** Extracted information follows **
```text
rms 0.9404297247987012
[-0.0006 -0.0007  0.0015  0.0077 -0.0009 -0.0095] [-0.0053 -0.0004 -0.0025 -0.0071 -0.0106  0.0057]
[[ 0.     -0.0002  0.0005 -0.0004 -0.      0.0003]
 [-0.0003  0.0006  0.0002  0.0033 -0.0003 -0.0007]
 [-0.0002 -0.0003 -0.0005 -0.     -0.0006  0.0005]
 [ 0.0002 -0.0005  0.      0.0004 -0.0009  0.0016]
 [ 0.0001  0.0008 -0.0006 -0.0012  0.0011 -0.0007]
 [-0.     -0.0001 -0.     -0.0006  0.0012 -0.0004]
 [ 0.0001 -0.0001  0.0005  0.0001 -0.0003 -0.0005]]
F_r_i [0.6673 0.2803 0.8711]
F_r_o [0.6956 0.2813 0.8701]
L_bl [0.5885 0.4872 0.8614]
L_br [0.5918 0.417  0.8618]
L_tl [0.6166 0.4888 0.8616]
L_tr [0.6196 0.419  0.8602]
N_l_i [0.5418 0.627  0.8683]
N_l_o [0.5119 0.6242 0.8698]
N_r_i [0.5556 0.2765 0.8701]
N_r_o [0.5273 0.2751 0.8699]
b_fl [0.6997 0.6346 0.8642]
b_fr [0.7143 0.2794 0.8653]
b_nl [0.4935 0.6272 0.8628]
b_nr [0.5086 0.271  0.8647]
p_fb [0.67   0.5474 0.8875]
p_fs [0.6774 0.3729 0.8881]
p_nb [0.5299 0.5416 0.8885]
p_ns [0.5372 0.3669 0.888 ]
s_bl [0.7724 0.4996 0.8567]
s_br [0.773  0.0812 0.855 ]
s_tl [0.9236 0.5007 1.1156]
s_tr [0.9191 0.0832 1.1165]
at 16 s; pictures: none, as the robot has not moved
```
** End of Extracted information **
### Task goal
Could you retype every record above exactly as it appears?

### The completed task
```text
rms 0.9404297247987012
[-0.0006 -0.0007  0.0015  0.0077 -0.0009 -0.0095] [-0.0053 -0.0004 -0.0025 -0.0071 -0.0106  0.0057]
[[ 0.     -0.0002  0.0005 -0.0004 -0.      0.0003]
 [-0.0003  0.0006  0.0002  0.0033 -0.0003 -0.0007]
 [-0.0002 -0.0003 -0.0005 -0.     -0.0006  0.0005]
 [ 0.0002 -0.0005  0.      0.0004 -0.0009  0.0016]
 [ 0.0001  0.0008 -0.0006 -0.0012  0.0011 -0.0007]
 [-0.     -0.0001 -0.     -0.0006  0.0012 -0.0004]
 [ 0.0001 -0.0001  0.0005  0.0001 -0.0003 -0.0005]]
F_r_i [0.6673 0.2803 0.8711]
F_r_o [0.6956 0.2813 0.8701]
L_bl [0.5885 0.4872 0.8614]
L_br [0.5918 0.417  0.8618]
L_tl [0.6166 0.4888 0.8616]
L_tr [0.6196 0.419  0.8602]
N_l_i [0.5418 0.627  0.8683]
N_l_o [0.5119 0.6242 0.8698]
N_r_i [0.5556 0.2765 0.8701]
N_r_o [0.5273 0.2751 0.8699]
b_fl [0.6997 0.6346 0.8642]
b_fr [0.7143 0.2794 0.8653]
b_nl [0.4935 0.6272 0.8628]
b_nr [0.5086 0.271  0.8647]
p_fb [0.67   0.5474 0.8875]
p_fs [0.6774 0.3729 0.8881]
p_nb [0.5299 0.5416 0.8885]
p_ns [0.5372 0.3669 0.888 ]
s_bl [0.7724 0.4996 0.8567]
s_br [0.773  0.0812 0.855 ]
s_tl [0.9236 0.5007 1.1156]
s_tr [0.9191 0.0832 1.1165]
at 16 s; pictures: none, as the robot has not moved
```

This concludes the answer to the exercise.